Rz. 44

Das am 1.1.2005 in Kraft getretene Aufenthaltsgesetz reduzierte die Zahl der Aufenthaltstitel auf drei: das Visum (§ 6 AufenthG), die (befristete) Aufenthaltserlaubnis (§ 7 AufenthG) und die (unbefristete) Niederlassungserlaubnis (§ 9 AufenthG). Das AufenthG orientiert sich nicht mehr an Aufenthaltstiteln, sondern an den Aufenthaltszwecken wie Ausbildung, Erwerbstätigkeit, Familiennachzug und humanitäre Gründe. Das Visum begründet keinen Kindergeldanspruch. Die Niederlassungserlaubnis ist in jedem Fall ausreichend. Der Besitz einer Aufenthaltserlaubnis genügt nur dann, wenn sie aus einem der in § 62 Abs. 2 S. 1 Nr. 2–4 EStG a. F. abschließend aufgezählten Gründe erteilt wurde.

Die Begrenzung der Kindergeldberechtigung für Ausländer auf den Personenkreis, der im Besitz eines Aufenthaltstitels i. S. v. Abs. 2 ist, begegnet keinen grundsätzlichen verfassungsrechtlichen Bedenken. In der Entscheidung zur Verfassungswidrigkeit des § 3 Abs. 3 BKKG a. F. hat das BVerfG das gesetzgeberische Ziel, Kindergeld nur den Ausländern zu gewähren, von denen zu erwarten ist, dass sie auf Dauer in Deutschland bleiben, nicht beanstandet, sondern lediglich die Unterscheidung nach den Aufenthaltstiteln als ungeeignetes Kriterium für eine Prognose über die Dauer eines Aufenthalts im Inland angesehen.[1]
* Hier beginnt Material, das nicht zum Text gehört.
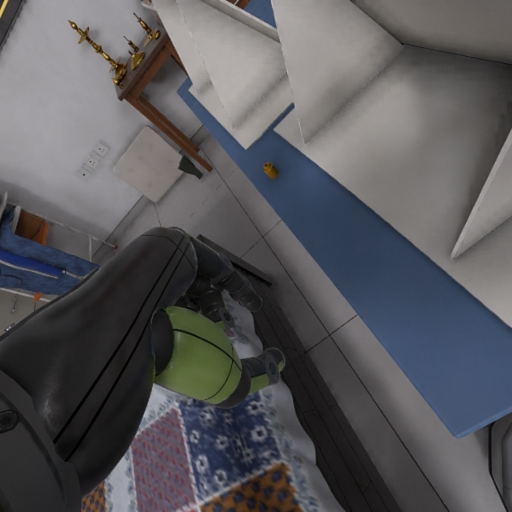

Die ab 2006 geltende Neufassung des § 62 Abs. 2 EStG entspricht den Vorgaben des BVerfG. Die Neuregelung begegnet keinen grundsätzlichen verfassungsrechtlichen Einwänden. Für die Differenzierung zwischen Ausländern mit den Aufenthaltstiteln nach Abs. 2 und lediglich geduldeten Ausländern bestehen sachliche Gründe. Der Gesetzgeber konnte die Kindergeldberechtigung auf den Kreis von Ausländern beschränken, die aufgrund eines Aufenthaltstitels einen rechtmäßigen dauerhaften Aufenthalt im Inland begründet haben und bei denen – im Unterschied zu lediglich geduldeten Ausländern – auch eine langfristige Integration ihrer Familien im Inland beabsichtigt ist. Auch die Rückwirkung auf noch nicht bestandskräftige Fälle wird vom BFH als verfassungsgemäß erachtet.[2]

 

Rz. 45

Der Ausländer muss im Besitz einer ausreichenden ausländerrechtlichen Aufenthaltsgenehmigung oder eines aufenthaltsrechtlichen Titels sein. Dies bedeutet, dass er eine entsprechende Bewilligung in Händen halten muss, bevor er einen Anspruch auf die Gewährung von Kindergeld hat.[3] Es kommt demzufolge nicht darauf an, ob ein Anspruch auf eine entsprechende Genehmigung bzw. einen entsprechenden Titel besteht.[4] Erteilt die Ausländerbehörde rückwirkend einen Aufenthaltstitel, der nach § 62 Abs. 2 EStG zur Inanspruchnahme von Kindergeld berechtigt, so hat dies kindergeldrechtlich keine Rückwirkung.[5] Der bloße Anspruch auf Erteilung des Titels begründet demzufolge noch keinen Kindergeldanspruch. Den ausländerrechtlichen Verwaltungsakten kommt insoweit Tatbestandswirkung für das Kindergeldrecht zu.